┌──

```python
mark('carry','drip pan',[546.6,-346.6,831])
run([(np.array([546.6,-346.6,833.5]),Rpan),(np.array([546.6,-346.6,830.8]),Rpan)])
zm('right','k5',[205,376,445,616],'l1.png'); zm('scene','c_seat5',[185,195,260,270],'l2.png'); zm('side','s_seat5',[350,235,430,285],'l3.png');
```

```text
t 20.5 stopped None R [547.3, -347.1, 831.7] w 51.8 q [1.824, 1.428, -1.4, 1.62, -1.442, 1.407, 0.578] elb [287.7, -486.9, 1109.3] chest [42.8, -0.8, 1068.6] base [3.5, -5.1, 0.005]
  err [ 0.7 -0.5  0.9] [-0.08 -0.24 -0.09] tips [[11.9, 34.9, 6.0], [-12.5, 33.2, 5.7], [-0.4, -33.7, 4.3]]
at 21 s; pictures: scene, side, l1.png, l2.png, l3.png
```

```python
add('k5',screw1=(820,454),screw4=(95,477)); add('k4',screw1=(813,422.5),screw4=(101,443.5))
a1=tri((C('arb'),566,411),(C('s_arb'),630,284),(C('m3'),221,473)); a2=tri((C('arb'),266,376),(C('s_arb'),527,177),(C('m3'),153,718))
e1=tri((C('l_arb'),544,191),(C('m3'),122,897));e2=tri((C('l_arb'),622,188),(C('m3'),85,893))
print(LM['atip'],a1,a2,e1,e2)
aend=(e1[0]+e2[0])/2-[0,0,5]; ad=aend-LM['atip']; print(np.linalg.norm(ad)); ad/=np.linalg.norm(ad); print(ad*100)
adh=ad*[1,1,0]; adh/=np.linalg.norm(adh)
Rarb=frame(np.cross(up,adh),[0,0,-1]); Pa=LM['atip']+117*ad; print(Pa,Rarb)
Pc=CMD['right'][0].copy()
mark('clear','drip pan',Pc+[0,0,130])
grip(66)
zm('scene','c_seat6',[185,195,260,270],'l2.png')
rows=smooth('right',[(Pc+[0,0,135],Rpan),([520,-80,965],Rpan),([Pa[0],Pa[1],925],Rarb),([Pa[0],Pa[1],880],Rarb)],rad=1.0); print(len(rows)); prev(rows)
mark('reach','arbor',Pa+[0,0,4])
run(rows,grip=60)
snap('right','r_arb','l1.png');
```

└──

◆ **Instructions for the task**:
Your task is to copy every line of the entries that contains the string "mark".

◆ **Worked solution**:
mark('carry','drip pan',[546.6,-346.6,831])
mark('clear','drip pan',Pc+[0,0,130])
mark('reach','arbor',Pa+[0,0,4])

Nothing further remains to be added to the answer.